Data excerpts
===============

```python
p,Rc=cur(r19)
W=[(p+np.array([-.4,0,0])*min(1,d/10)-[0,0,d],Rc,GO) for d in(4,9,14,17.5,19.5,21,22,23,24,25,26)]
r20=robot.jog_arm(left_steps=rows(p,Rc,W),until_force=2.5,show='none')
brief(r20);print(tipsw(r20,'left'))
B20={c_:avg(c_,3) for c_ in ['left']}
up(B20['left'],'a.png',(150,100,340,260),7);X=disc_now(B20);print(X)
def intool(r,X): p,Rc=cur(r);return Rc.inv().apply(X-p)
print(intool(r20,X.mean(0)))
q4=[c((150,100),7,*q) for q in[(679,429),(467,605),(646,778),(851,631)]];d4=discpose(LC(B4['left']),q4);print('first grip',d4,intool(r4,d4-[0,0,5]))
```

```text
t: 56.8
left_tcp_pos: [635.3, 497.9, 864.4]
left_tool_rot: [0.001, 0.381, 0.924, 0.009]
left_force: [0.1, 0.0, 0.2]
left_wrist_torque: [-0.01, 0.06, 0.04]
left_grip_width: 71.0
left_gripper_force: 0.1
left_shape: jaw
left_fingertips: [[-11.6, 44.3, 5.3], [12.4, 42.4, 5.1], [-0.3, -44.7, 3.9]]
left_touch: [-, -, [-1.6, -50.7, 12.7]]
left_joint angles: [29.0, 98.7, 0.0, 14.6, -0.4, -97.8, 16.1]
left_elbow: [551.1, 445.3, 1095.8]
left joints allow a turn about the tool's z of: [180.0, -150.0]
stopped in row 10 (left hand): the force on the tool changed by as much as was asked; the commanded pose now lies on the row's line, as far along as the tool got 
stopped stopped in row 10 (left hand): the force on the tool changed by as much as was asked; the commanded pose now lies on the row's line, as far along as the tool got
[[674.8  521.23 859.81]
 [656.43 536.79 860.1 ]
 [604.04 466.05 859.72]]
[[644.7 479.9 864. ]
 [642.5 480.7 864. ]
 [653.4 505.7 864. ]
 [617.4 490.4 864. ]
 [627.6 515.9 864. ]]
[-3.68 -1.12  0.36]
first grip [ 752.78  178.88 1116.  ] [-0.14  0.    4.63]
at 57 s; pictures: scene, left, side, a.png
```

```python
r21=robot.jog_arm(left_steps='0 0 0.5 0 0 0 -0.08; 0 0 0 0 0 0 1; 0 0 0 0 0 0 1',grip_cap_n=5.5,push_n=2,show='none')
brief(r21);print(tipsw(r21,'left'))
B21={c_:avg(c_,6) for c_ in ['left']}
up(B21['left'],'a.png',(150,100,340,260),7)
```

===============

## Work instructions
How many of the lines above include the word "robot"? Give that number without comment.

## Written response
2